她走到铡刀面前看来看去,单手握着刀柄打算提起来,没动,运运气还是不行,干脆把茶缸放到板凳上,蹲下来跨开腿,两只手同时用力,吃力地举起来镰刀,快要顶直了。
祁山喝着水正好瞄见祁香贝的动作,大气没敢喘,悄无声息地走到铡刀侧边,扶着刀柄尾部,低吼道,“别动!!”
祁香贝紧紧握着刀柄不敢动,正好看见锋利的铡刀对着自己的肚子,一激灵出了身冷汗,这要不小心没拿住,铡刀插到肚子上,她就要血溅当场了。
她跟着父亲祁山的指挥慢慢放开手,小心翼翼退出来,原来为了推开铡刀,她已经迈过了底托,怪不得离铡刀那么近。
祁山一甩把铡刀重新放好,抹了抹头上的冷汗,“你个妮子,有你这样开铡刀的吗?没干活先把自己铡了。
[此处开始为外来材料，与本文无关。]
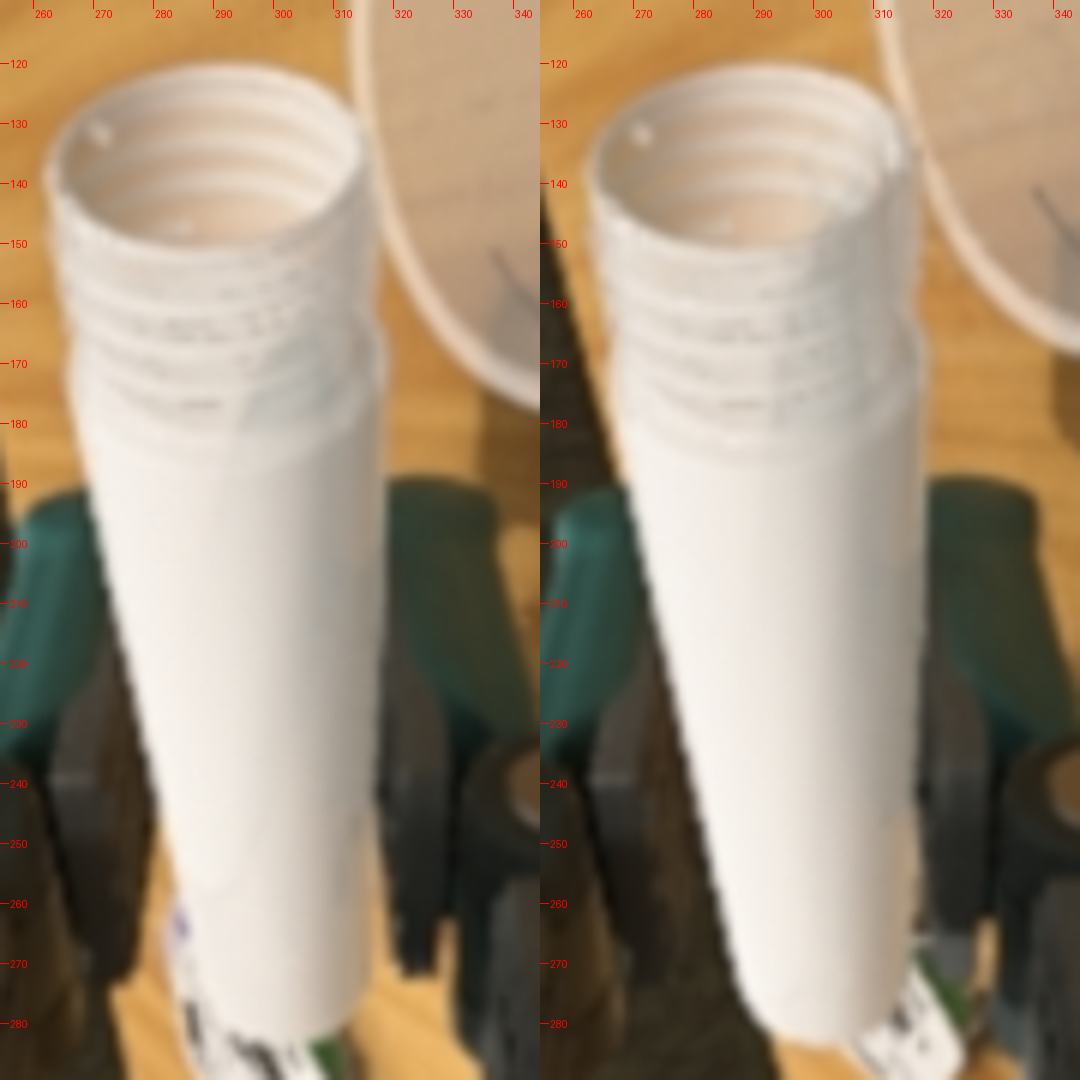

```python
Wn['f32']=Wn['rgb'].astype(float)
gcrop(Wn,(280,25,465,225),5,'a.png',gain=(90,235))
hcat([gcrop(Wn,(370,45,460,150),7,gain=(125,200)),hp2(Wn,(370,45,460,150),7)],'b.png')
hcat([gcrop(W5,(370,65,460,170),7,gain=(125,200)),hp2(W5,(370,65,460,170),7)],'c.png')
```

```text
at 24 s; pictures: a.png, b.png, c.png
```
”
祁香贝深吸一口气,把眼泪逼回去,左手狠狠打了一下右手,让你手欠,犯错误了吧,“爸,我错了,我看您铡草一上一下挺轻松的,就想自己试试,没想到这么沉。”
“这是多少年留下来的,据说当年铡过鬼子,你手上劲小,能扶起来不错了,老祁呀,你也别怪闺女,她能干这事,说明你工作做得不到位,你要提前说,闺女能去推吗?”牛瘸子的声音适时响起,多好的闺女,人家还夸了他的箅子做得好,看看刚才吓得,眼圈都有点红了,老祁再厉害点,这闺女能掉金豆豆。
“行了,下次注意点,”祁山刚才也吓得不轻,就怕祁香贝一个没拿稳,铡刀捅到肚子里,这日头能塌下来,要这样,他宁愿闺女在家里窝着别出来,“还有一半的草,来,一次铡完了。”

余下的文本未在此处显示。